For a 10th-gen Honda Civic, Haiku extracted hundreds of NHTSA complaints and forum threads. Opus synthesized it into a report with confidence ratings and specific inspection advice. Using Opus for all four stages would have cost 3-4x more and been no better at the extraction work.


Version Your Prompts

This project introduced something I used on every project after:

.claude/
├── agents/
│   ├── vehicle-researcher.md
│   └── vehicle-synthesizer.md
└── prompts/
    ├── research-stage1-identity.md
    ├── research-stage2-official.md
    ├── research-stage3-community.md
    └── research-stage4-synthesis.md

Each stage has its own prompt file.
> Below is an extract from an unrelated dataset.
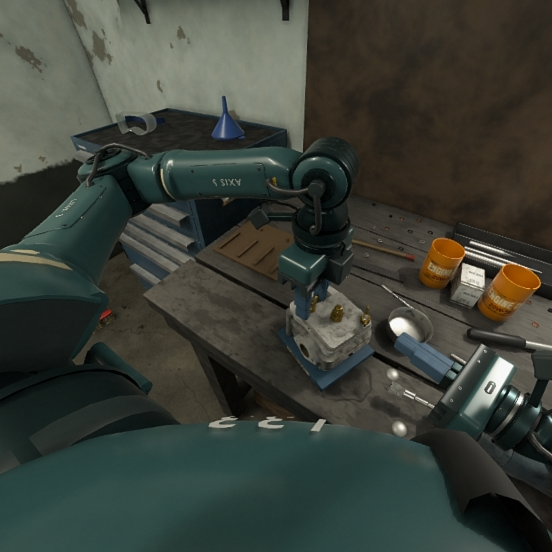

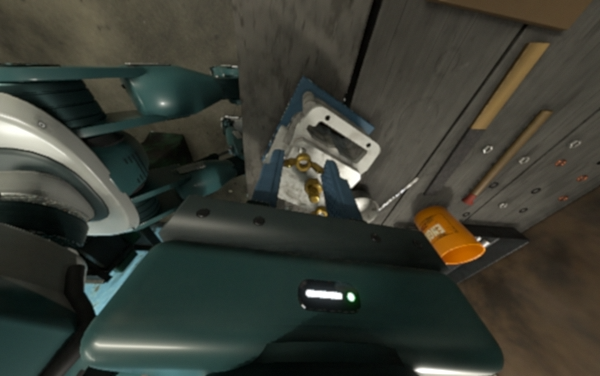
The researcher handles stages 1-3 (what to look for, where to look, how to structure findings). The synthesizer handles stage 4 (how to correlate, what confidence thresholds to apply).

Run the same prompts on a different vehicle, get the same structured output. The pipeline is reproducible because the prompts are version-controlled.

Yes, this is obvious. Version-control your prompts like you version-control your code. I didn't do it for the first 8 projects. Ad-hoc prompting produces ad-hoc results. Versioned prompts produce consistent results. Obvious advice I ignored until I couldn't.


The Takeaway

Cheap models for extraction, expensive models for reasoning. Versioned prompts for reproducibility. These sound obvious written down. I arrived at both after building it wrong first: Opus for everything ($15-20/report, negative margins) and ad-hoc prompts that produced different results every run.